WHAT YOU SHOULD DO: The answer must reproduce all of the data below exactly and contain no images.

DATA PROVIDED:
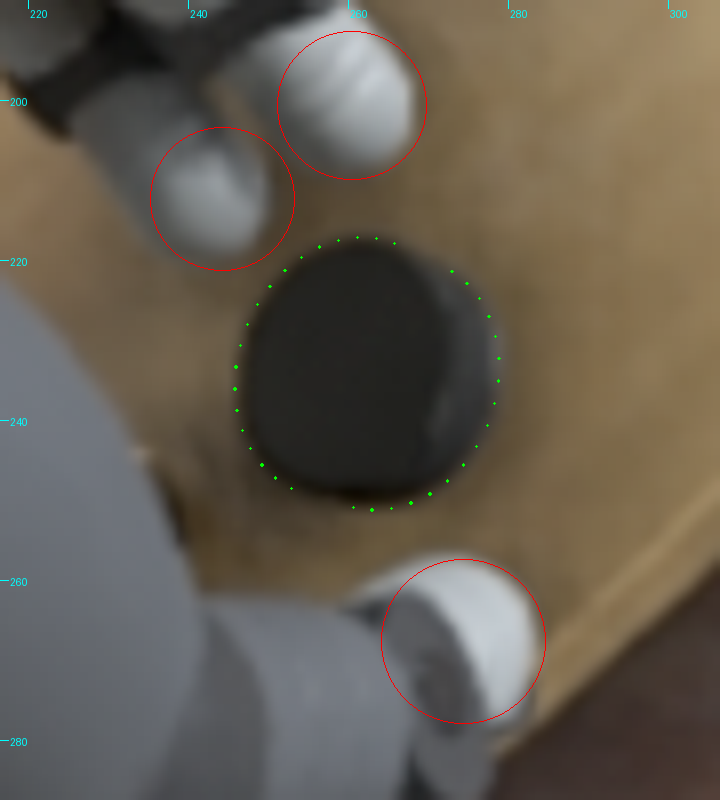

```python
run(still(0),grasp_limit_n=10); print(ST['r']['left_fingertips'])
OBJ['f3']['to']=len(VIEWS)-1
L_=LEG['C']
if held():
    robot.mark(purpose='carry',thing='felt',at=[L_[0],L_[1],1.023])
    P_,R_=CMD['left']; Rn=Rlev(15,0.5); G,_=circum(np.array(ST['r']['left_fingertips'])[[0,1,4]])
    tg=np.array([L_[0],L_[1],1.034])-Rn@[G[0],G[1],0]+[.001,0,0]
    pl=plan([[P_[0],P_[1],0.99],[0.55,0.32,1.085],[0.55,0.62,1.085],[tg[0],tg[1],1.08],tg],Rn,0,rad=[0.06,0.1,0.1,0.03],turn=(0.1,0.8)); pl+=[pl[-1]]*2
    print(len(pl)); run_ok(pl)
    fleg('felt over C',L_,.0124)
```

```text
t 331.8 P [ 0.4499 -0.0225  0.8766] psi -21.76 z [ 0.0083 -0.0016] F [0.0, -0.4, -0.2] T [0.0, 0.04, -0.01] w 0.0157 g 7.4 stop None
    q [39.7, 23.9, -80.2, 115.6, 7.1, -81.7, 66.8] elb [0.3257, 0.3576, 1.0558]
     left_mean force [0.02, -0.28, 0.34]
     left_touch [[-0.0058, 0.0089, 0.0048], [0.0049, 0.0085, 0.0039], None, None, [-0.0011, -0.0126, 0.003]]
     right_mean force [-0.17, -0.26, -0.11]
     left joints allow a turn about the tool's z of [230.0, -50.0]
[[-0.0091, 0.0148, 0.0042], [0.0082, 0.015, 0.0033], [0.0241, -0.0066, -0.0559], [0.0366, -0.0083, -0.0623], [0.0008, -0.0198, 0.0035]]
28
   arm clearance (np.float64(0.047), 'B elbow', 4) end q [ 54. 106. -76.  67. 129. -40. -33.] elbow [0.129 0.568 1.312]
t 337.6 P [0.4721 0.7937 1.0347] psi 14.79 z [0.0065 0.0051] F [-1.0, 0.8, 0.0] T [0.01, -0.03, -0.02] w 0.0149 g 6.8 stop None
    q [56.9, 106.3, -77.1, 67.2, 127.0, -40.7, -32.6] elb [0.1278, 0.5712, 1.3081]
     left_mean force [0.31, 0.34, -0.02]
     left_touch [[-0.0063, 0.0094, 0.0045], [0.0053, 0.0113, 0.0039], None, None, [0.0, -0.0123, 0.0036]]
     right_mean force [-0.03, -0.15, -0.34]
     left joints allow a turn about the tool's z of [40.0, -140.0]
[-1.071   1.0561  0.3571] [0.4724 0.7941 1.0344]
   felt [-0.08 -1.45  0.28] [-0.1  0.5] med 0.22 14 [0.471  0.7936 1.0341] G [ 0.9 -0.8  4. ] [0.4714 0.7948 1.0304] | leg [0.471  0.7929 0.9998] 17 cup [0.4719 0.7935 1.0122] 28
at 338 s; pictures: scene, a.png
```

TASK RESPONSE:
```python
run(still(0),grasp_limit_n=10); print(ST['r']['left_fingertips'])
OBJ['f3']['to']=len(VIEWS)-1
L_=LEG['C']
if held():
    robot.mark(purpose='carry',thing='felt',at=[L_[0],L_[1],1.023])
    P_,R_=CMD['left']; Rn=Rlev(15,0.5); G,_=circum(np.array(ST['r']['left_fingertips'])[[0,1,4]])
    tg=np.array([L_[0],L_[1],1.034])-Rn@[G[0],G[1],0]+[.001,0,0]
    pl=plan([[P_[0],P_[1],0.99],[0.55,0.32,1.085],[0.55,0.62,1.085],[tg[0],tg[1],1.08],tg],Rn,0,rad=[0.06,0.1,0.1,0.03],turn=(0.1,0.8)); pl+=[pl[-1]]*2
    print(len(pl)); run_ok(pl)
    fleg('felt over C',L_,.0124)
```

```text
t 331.8 P [ 0.4499 -0.0225  0.8766] psi -21.76 z [ 0.0083 -0.0016] F [0.0, -0.4, -0.2] T [0.0, 0.04, -0.01] w 0.0157 g 7.4 stop None
    q [39.7, 23.9, -80.2, 115.6, 7.1, -81.7, 66.8] elb [0.3257, 0.3576, 1.0558]
     left_mean force [0.02, -0.28, 0.34]
     left_touch [[-0.0058, 0.0089, 0.0048], [0.0049, 0.0085, 0.0039], None, None, [-0.0011, -0.0126, 0.003]]
     right_mean force [-0.17, -0.26, -0.11]
     left joints allow a turn about the tool's z of [230.0, -50.0]
[[-0.0091, 0.0148, 0.0042], [0.0082, 0.015, 0.0033], [0.0241, -0.0066, -0.0559], [0.0366, -0.0083, -0.0623], [0.0008, -0.0198, 0.0035]]
28
   arm clearance (np.float64(0.047), 'B elbow', 4) end q [ 54. 106. -76.  67. 129. -40. -33.] elbow [0.129 0.568 1.312]
t 337.6 P [0.4721 0.7937 1.0347] psi 14.79 z [0.0065 0.0051] F [-1.0, 0.8, 0.0] T [0.01, -0.03, -0.02] w 0.0149 g 6.8 stop None
    q [56.9, 106.3, -77.1, 67.2, 127.0, -40.7, -32.6] elb [0.1278, 0.5712, 1.3081]
     left_mean force [0.31, 0.34, -0.02]
     left_touch [[-0.0063, 0.0094, 0.0045], [0.0053, 0.0113, 0.0039], None, None, [0.0, -0.0123, 0.0036]]
     right_mean force [-0.03, -0.15, -0.34]
     left joints allow a turn about the tool's z of [40.0, -140.0]
[-1.071   1.0561  0.3571] [0.4724 0.7941 1.0344]
   felt [-0.08 -1.45  0.28] [-0.1  0.5] med 0.22 14 [0.471  0.7936 1.0341] G [ 0.9 -0.8  4. ] [0.4714 0.7948 1.0304] | leg [0.471  0.7929 0.9998] 17 cup [0.4719 0.7935 1.0122] 28
at 338 s; pictures: scene, a.png
```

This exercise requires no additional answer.